Josh Green jgreen at users.sourceforge.net
Tue Aug 31 16:10:22 EDT 2004


On Tue, 2004-08-31 at 14:40, reluctantconexantuser at driveconsultants.com
wrote:
> I have been having the same problem that has been reported by several others where running the modprobe to insert the hsfserial module causes a 2.6  kernel machine (gentoo in my case) to all but crash. I have investigated this and I fully understand the problem and 95% of the solution. I know exactly how to configure a working system that will load the required modules on demand, using the correct methods without any bodges.
> 
> If this was free software I would happily post the full solution here, however since Linuxant are charging us for the privilege of using the full blown driver I don't particularly want them to benefit from the several hours of work I have spent on this. I suppose if they were to send me a full licence I would publish my solution.
> 
> The solution of course lies in the modprobe.conf file.
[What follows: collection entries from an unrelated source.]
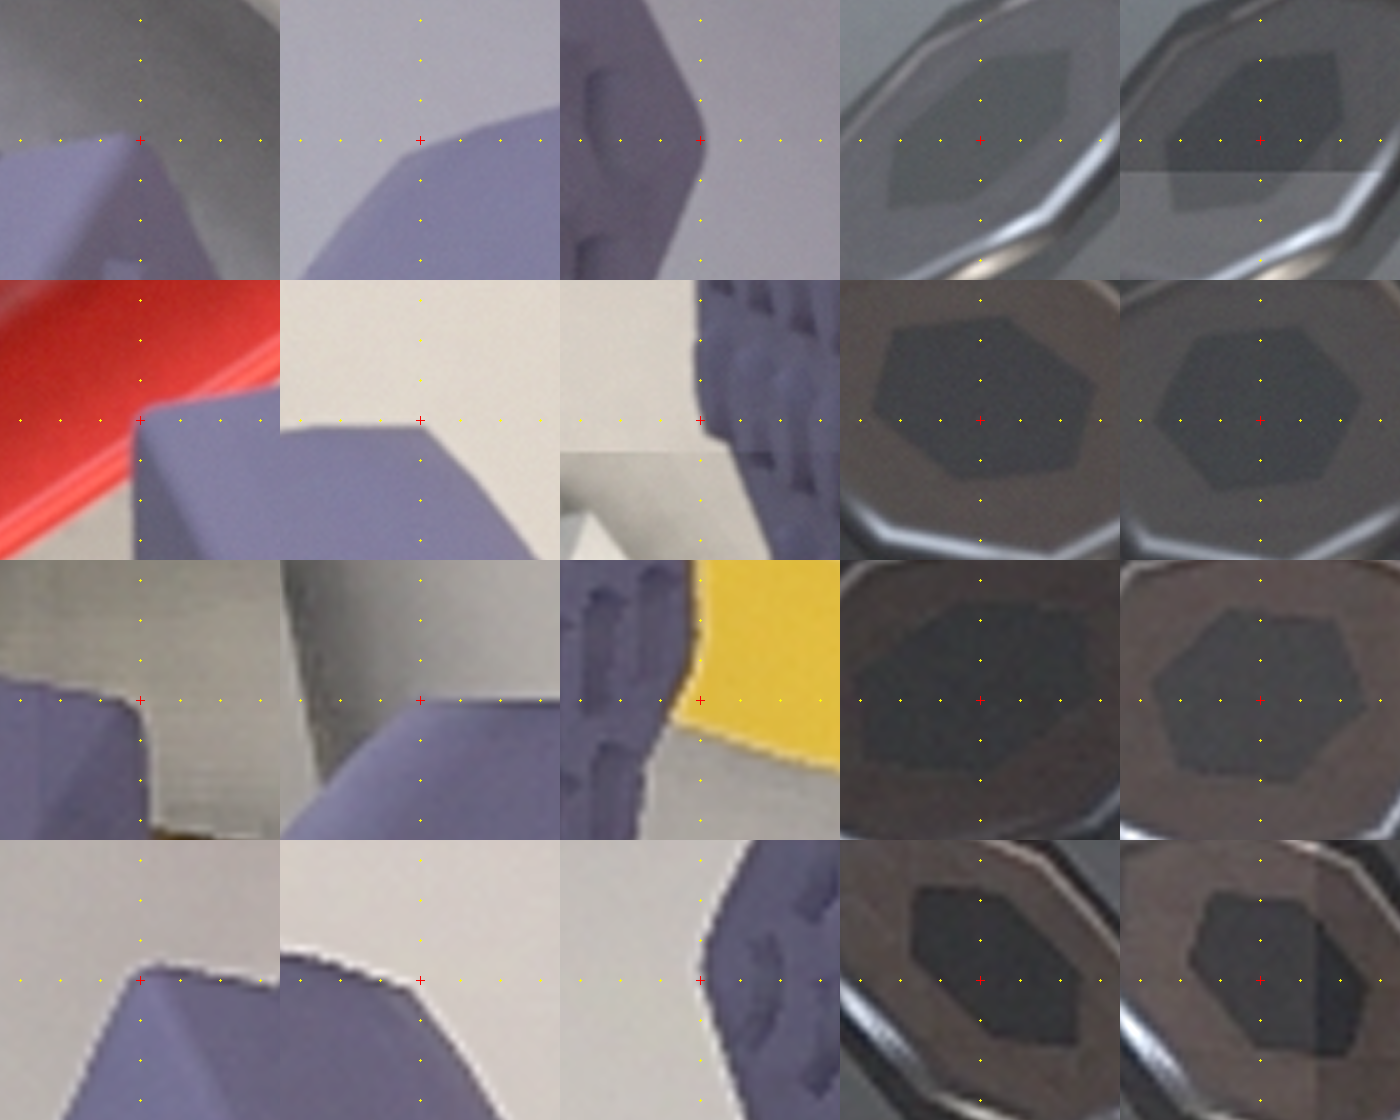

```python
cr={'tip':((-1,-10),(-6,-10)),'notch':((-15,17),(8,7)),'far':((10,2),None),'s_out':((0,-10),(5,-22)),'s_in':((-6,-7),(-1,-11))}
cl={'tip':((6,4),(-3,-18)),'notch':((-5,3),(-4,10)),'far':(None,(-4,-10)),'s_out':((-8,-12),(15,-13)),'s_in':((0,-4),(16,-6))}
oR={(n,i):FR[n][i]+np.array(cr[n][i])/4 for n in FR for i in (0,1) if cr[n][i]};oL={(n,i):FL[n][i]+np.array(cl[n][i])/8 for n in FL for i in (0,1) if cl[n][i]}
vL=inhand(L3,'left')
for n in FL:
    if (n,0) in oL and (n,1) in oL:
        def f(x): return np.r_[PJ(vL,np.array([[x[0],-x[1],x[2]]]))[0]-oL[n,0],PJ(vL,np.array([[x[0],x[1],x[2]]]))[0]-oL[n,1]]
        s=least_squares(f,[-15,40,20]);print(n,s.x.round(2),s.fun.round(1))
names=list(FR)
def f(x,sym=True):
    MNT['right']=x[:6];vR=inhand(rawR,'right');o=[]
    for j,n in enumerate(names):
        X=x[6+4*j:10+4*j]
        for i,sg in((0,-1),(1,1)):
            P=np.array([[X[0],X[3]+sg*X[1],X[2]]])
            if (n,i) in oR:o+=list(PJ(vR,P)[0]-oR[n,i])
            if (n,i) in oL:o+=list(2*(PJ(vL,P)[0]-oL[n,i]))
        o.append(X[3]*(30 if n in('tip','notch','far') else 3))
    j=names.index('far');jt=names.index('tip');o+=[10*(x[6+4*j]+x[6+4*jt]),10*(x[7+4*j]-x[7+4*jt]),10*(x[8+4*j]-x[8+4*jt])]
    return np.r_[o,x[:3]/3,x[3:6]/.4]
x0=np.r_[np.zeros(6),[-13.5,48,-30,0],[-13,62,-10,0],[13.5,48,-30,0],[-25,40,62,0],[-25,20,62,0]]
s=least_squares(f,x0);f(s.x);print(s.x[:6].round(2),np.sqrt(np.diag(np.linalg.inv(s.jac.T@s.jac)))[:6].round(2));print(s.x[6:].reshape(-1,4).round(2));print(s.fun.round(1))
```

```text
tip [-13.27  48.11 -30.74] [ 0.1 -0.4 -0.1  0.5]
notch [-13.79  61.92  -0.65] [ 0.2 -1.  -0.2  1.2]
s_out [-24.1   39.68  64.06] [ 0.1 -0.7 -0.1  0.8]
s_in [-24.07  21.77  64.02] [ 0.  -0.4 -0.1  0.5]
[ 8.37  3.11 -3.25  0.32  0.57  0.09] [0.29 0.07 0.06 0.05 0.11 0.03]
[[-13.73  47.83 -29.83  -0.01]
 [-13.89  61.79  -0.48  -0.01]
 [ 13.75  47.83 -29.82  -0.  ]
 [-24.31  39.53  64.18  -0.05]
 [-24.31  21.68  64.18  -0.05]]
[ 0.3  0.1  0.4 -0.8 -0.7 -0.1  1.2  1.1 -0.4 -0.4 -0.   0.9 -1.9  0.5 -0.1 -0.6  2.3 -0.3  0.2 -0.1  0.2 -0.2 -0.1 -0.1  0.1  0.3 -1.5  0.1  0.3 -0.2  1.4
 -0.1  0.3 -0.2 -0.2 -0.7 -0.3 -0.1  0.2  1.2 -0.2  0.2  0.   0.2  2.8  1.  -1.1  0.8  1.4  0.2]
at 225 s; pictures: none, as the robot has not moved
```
I know exactly what modifications are needed to this file, however I'm not 100% sure how to make a change in the modules.d/hsf file in such a way that it can be correctly translated. I must say, the current state in Linux where we in a transition from modules.conf to modprobe.conf is hardly satisfactory. The sooner we can do away with modules.conf the better, but there doesn't seem to be an equivalent of modules.d that relates to modprobe.conf.

I also use gentoo and some of those posts were from me. Not sure if you
saw the email or not, but I believe it was one of the Linuxant
developers. It was mentioned that the problem is with module-init-tools
and modprobe. It gets into a recursive dependency situation where an
endless number of insmod processes get forked off, essentially forking
your machine :)  The fix mentioned was to upgrade to 3.0 of
module-init-tools. This doesn't work, at least with Gentoo, since the
bug appears to be there as well (it was the first version I was using
before I started trying older versions). For now I just have all the
modules load at boot time using /etc/modules.autoload.d/kernel-2.6 (they
load in the order of dependency) and removed the probeall lines from
/etc/modules.d/hsf.

I can understand your reluctance to share your hard earned information
to a project that isn't completely open. But unfortunately its the only
option for us poor users who happen to end up with one of these Conexant
software modems and want to use Linux (as I'm sure you know). I've been
tempted to just purchase another modem at times since I've been less
than satisfied with the Linuxant drivers and Linux kernel 2.6. Once I
resolved the modprobe issue though, things have been working fine
(despite some weired interaction from my ALSA PCM drivers and the modem,
which I'll describe in another email). I just hope it doesn't break with
the next kernel release. It just goes to show, with an open source
operating system its nice to have open hardware as well (which is no
fault of Linuxant's I'm sure). Cheers.